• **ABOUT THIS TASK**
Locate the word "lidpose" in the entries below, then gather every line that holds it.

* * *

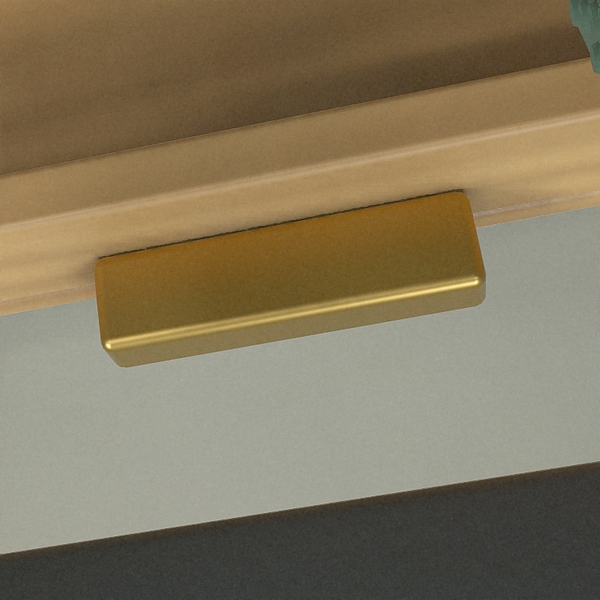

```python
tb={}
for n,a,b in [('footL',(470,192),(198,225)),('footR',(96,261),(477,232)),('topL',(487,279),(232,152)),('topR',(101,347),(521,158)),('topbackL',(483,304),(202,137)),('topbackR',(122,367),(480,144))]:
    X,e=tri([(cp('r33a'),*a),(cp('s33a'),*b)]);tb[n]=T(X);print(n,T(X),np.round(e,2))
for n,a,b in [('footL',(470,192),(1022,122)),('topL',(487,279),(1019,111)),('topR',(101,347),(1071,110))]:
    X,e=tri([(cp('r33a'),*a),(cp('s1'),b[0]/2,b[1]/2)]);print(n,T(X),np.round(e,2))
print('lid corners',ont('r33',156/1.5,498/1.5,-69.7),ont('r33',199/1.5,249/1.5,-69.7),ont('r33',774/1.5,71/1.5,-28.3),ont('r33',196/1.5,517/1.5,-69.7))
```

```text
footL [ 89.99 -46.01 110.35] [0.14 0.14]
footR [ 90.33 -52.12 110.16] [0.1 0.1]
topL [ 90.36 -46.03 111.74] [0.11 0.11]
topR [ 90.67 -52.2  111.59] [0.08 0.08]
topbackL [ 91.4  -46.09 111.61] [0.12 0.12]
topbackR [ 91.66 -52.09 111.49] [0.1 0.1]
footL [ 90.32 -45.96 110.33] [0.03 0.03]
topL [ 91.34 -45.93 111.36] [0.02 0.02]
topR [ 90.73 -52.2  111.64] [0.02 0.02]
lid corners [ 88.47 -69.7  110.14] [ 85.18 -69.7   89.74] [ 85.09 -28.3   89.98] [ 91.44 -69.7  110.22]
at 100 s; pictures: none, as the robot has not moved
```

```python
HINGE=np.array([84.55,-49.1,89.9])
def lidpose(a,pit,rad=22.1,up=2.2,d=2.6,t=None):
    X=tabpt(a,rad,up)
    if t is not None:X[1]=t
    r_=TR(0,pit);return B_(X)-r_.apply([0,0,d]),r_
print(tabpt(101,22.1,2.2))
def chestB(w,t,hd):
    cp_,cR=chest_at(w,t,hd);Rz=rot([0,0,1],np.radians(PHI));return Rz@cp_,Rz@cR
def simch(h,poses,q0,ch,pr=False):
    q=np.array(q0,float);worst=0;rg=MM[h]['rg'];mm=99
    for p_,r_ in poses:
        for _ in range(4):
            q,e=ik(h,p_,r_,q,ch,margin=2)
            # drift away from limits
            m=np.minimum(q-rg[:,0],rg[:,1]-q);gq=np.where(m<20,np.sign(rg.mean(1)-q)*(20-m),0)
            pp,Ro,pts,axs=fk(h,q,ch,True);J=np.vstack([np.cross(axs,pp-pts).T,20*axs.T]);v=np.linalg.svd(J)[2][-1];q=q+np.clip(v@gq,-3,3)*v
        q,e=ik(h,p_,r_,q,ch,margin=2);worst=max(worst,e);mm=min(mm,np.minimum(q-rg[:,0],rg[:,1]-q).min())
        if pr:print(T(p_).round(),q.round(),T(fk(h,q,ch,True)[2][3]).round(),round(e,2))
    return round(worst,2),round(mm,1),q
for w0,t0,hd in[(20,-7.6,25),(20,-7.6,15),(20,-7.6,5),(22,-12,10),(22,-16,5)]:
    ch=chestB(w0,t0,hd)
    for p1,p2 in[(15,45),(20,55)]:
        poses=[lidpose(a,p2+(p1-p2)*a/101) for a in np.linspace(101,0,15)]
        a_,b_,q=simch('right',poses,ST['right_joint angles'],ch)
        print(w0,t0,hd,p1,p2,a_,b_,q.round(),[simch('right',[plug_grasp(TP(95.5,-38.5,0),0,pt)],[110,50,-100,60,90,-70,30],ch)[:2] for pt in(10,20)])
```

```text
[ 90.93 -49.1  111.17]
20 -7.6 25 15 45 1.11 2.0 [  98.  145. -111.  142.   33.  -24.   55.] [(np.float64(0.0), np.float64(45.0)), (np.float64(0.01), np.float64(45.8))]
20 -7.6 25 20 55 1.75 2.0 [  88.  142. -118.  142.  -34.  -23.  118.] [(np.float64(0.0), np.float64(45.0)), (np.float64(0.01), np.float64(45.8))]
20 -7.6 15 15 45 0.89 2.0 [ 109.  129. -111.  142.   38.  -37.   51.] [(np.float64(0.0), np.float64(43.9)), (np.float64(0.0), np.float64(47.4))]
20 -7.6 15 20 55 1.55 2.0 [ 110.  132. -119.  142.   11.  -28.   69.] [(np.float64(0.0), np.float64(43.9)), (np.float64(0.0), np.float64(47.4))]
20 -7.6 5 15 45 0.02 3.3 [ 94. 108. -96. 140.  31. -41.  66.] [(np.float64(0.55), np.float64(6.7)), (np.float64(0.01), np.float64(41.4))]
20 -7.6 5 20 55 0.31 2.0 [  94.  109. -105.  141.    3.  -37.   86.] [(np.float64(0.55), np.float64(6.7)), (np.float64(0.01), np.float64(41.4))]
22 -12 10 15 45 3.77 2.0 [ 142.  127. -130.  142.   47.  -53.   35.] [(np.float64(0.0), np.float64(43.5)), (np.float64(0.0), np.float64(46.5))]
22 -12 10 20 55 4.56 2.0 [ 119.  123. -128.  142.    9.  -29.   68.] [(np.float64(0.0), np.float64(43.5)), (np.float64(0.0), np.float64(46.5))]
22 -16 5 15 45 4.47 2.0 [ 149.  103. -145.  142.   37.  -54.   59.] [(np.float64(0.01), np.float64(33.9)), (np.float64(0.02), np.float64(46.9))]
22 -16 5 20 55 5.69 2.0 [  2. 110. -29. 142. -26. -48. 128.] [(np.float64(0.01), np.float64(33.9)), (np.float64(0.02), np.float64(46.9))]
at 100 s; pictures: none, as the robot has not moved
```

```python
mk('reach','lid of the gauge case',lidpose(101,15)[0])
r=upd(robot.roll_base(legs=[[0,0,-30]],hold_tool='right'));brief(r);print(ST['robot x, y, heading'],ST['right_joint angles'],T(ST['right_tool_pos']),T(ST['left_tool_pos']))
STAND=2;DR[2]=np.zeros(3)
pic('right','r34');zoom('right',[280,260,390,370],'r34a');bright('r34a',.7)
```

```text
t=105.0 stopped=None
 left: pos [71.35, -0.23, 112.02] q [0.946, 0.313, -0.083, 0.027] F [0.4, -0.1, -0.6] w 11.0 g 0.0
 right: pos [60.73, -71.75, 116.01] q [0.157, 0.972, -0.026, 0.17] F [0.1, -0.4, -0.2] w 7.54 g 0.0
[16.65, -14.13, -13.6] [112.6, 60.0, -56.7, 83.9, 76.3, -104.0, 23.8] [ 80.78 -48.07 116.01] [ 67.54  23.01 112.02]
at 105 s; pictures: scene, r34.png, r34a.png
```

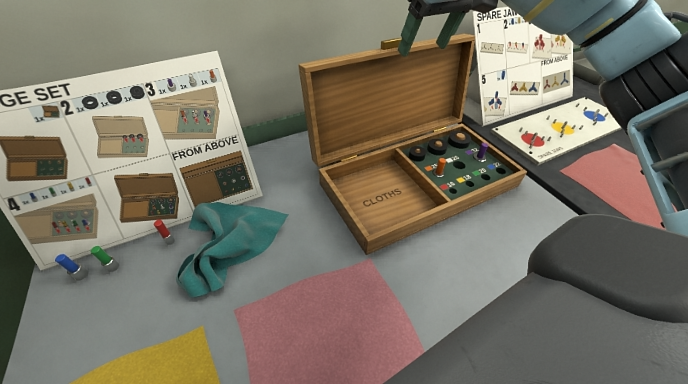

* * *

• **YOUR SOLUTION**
def lidpose(a,pit,rad=22.1,up=2.2,d=2.6,t=None):
        poses=[lidpose(a,p2+(p1-p2)*a/101) for a in np.linspace(101,0,15)]
mk('reach','lid of the gauge case',lidpose(101,15)[0])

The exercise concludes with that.